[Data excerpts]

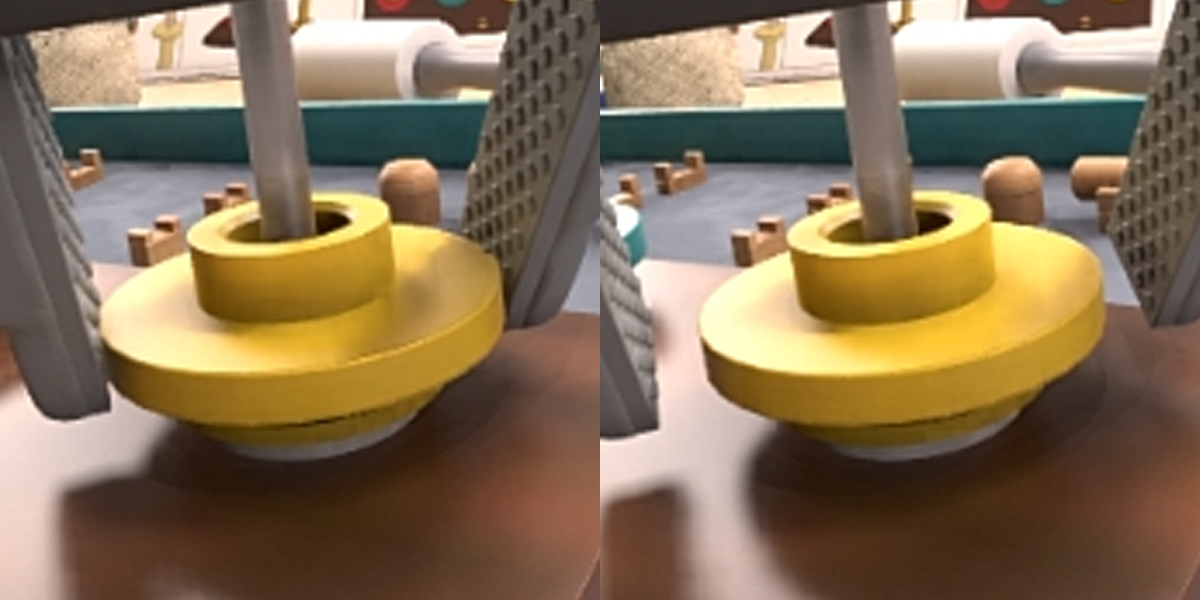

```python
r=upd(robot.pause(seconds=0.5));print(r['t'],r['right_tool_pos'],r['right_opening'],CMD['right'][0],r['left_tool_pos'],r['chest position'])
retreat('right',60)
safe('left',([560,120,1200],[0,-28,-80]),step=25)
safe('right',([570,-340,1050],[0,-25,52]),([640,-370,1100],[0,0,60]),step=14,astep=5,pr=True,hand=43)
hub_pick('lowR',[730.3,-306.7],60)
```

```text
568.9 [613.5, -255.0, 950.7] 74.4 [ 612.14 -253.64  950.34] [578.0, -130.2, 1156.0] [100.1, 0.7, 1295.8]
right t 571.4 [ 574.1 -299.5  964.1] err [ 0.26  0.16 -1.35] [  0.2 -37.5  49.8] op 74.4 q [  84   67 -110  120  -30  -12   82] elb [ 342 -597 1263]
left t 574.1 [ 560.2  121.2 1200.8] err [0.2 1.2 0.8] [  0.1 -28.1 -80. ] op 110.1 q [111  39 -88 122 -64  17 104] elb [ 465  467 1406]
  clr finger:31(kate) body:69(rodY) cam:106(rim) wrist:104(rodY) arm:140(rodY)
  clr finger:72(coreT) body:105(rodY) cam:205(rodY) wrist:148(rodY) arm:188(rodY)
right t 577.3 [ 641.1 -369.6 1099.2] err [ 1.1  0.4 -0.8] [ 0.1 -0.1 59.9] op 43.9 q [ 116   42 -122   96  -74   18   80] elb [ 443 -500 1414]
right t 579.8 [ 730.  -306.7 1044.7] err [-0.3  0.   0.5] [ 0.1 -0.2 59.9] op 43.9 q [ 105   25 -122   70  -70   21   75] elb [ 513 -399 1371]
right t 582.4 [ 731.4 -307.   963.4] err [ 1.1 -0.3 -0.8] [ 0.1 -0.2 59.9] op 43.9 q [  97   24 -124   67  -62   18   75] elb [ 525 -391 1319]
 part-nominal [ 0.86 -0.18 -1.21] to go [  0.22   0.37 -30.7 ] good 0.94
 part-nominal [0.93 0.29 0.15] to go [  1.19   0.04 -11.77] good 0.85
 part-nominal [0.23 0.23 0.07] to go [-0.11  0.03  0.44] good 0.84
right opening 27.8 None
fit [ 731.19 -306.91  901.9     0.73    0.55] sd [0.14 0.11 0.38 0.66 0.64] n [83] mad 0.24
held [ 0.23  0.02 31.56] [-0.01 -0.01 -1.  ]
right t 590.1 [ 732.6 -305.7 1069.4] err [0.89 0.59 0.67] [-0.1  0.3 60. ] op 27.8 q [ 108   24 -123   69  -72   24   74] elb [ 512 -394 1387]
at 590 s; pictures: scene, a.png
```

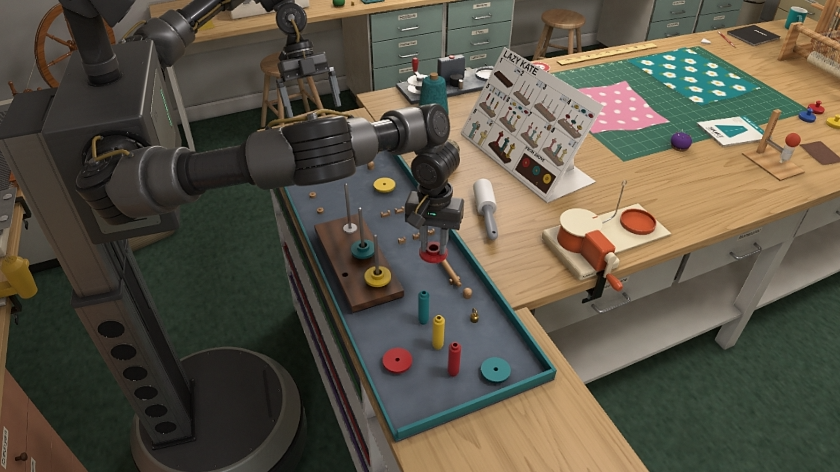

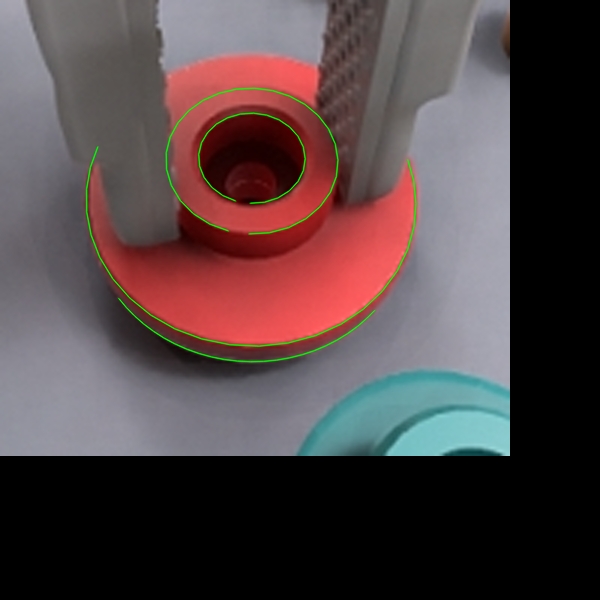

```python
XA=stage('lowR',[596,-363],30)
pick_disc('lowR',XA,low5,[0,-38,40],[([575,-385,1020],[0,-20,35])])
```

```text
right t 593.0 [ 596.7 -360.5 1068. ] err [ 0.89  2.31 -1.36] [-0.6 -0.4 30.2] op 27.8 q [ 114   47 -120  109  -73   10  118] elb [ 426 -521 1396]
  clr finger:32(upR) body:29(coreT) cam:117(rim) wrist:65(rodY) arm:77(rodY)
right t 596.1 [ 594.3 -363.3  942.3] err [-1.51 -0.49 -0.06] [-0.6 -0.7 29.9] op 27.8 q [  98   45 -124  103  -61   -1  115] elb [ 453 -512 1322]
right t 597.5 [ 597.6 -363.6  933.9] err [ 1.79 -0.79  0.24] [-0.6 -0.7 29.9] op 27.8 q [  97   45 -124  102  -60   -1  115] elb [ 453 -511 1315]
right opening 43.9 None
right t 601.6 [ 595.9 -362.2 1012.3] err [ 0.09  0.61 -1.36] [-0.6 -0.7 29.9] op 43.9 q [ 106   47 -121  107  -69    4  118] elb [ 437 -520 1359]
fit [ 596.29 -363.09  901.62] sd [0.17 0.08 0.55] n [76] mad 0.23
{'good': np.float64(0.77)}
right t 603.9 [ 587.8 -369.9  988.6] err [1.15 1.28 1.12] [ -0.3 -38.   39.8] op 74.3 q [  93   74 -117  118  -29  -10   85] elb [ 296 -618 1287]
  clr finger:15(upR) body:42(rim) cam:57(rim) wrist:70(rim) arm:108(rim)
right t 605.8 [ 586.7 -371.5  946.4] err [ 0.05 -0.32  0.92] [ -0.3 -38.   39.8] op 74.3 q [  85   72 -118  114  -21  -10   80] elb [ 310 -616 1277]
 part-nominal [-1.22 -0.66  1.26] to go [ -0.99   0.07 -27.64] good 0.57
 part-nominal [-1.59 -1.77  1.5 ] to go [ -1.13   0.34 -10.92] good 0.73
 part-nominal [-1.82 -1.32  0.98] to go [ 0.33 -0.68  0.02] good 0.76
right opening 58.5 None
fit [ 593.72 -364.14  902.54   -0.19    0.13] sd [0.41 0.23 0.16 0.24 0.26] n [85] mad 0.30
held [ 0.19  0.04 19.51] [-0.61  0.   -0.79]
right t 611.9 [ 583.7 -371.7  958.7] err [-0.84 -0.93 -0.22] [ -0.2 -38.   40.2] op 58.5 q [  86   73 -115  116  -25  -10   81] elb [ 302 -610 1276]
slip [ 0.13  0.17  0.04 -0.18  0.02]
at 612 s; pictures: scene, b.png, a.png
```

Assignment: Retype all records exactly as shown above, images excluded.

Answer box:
```python
r=upd(robot.pause(seconds=0.5));print(r['t'],r['right_tool_pos'],r['right_opening'],CMD['right'][0],r['left_tool_pos'],r['chest position'])
retreat('right',60)
safe('left',([560,120,1200],[0,-28,-80]),step=25)
safe('right',([570,-340,1050],[0,-25,52]),([640,-370,1100],[0,0,60]),step=14,astep=5,pr=True,hand=43)
hub_pick('lowR',[730.3,-306.7],60)
```

```text
568.9 [613.5, -255.0, 950.7] 74.4 [ 612.14 -253.64  950.34] [578.0, -130.2, 1156.0] [100.1, 0.7, 1295.8]
right t 571.4 [ 574.1 -299.5  964.1] err [ 0.26  0.16 -1.35] [  0.2 -37.5  49.8] op 74.4 q [  84   67 -110  120  -30  -12   82] elb [ 342 -597 1263]
left t 574.1 [ 560.2  121.2 1200.8] err [0.2 1.2 0.8] [  0.1 -28.1 -80. ] op 110.1 q [111  39 -88 122 -64  17 104] elb [ 465  467 1406]
  clr finger:31(kate) body:69(rodY) cam:106(rim) wrist:104(rodY) arm:140(rodY)
  clr finger:72(coreT) body:105(rodY) cam:205(rodY) wrist:148(rodY) arm:188(rodY)
right t 577.3 [ 641.1 -369.6 1099.2] err [ 1.1  0.4 -0.8] [ 0.1 -0.1 59.9] op 43.9 q [ 116   42 -122   96  -74   18   80] elb [ 443 -500 1414]
right t 579.8 [ 730.  -306.7 1044.7] err [-0.3  0.   0.5] [ 0.1 -0.2 59.9] op 43.9 q [ 105   25 -122   70  -70   21   75] elb [ 513 -399 1371]
right t 582.4 [ 731.4 -307.   963.4] err [ 1.1 -0.3 -0.8] [ 0.1 -0.2 59.9] op 43.9 q [  97   24 -124   67  -62   18   75] elb [ 525 -391 1319]
 part-nominal [ 0.86 -0.18 -1.21] to go [  0.22   0.37 -30.7 ] good 0.94
 part-nominal [0.93 0.29 0.15] to go [  1.19   0.04 -11.77] good 0.85
 part-nominal [0.23 0.23 0.07] to go [-0.11  0.03  0.44] good 0.84
right opening 27.8 None
fit [ 731.19 -306.91  901.9     0.73    0.55] sd [0.14 0.11 0.38 0.66 0.64] n [83] mad 0.24
held [ 0.23  0.02 31.56] [-0.01 -0.01 -1.  ]
right t 590.1 [ 732.6 -305.7 1069.4] err [0.89 0.59 0.67] [-0.1  0.3 60. ] op 27.8 q [ 108   24 -123   69  -72   24   74] elb [ 512 -394 1387]
at 590 s; pictures: scene, a.png
```



```python
XA=stage('lowR',[596,-363],30)
pick_disc('lowR',XA,low5,[0,-38,40],[([575,-385,1020],[0,-20,35])])
```

```text
right t 593.0 [ 596.7 -360.5 1068. ] err [ 0.89  2.31 -1.36] [-0.6 -0.4 30.2] op 27.8 q [ 114   47 -120  109  -73   10  118] elb [ 426 -521 1396]
  clr finger:32(upR) body:29(coreT) cam:117(rim) wrist:65(rodY) arm:77(rodY)
right t 596.1 [ 594.3 -363.3  942.3] err [-1.51 -0.49 -0.06] [-0.6 -0.7 29.9] op 27.8 q [  98   45 -124  103  -61   -1  115] elb [ 453 -512 1322]
right t 597.5 [ 597.6 -363.6  933.9] err [ 1.79 -0.79  0.24] [-0.6 -0.7 29.9] op 27.8 q [  97   45 -124  102  -60   -1  115] elb [ 453 -511 1315]
right opening 43.9 None
right t 601.6 [ 595.9 -362.2 1012.3] err [ 0.09  0.61 -1.36] [-0.6 -0.7 29.9] op 43.9 q [ 106   47 -121  107  -69    4  118] elb [ 437 -520 1359]
fit [ 596.29 -363.09  901.62] sd [0.17 0.08 0.55] n [76] mad 0.23
{'good': np.float64(0.77)}
right t 603.9 [ 587.8 -369.9  988.6] err [1.15 1.28 1.12] [ -0.3 -38.   39.8] op 74.3 q [  93   74 -117  118  -29  -10   85] elb [ 296 -618 1287]
  clr finger:15(upR) body:42(rim) cam:57(rim) wrist:70(rim) arm:108(rim)
right t 605.8 [ 586.7 -371.5  946.4] err [ 0.05 -0.32  0.92] [ -0.3 -38.   39.8] op 74.3 q [  85   72 -118  114  -21  -10   80] elb [ 310 -616 1277]
 part-nominal [-1.22 -0.66  1.26] to go [ -0.99   0.07 -27.64] good 0.57
 part-nominal [-1.59 -1.77  1.5 ] to go [ -1.13   0.34 -10.92] good 0.73
 part-nominal [-1.82 -1.32  0.98] to go [ 0.33 -0.68  0.02] good 0.76
right opening 58.5 None
fit [ 593.72 -364.14  902.54   -0.19    0.13] sd [0.41 0.23 0.16 0.24 0.26] n [85] mad 0.30
held [ 0.19  0.04 19.51] [-0.61  0.   -0.79]
right t 611.9 [ 583.7 -371.7  958.7] err [-0.84 -0.93 -0.22] [ -0.2 -38.   40.2] op 58.5 q [  86   73 -115  116  -25  -10   81] elb [ 302 -610 1276]
slip [ 0.13  0.17  0.04 -0.18  0.02]
at 612 s; pictures: scene, b.png, a.png
```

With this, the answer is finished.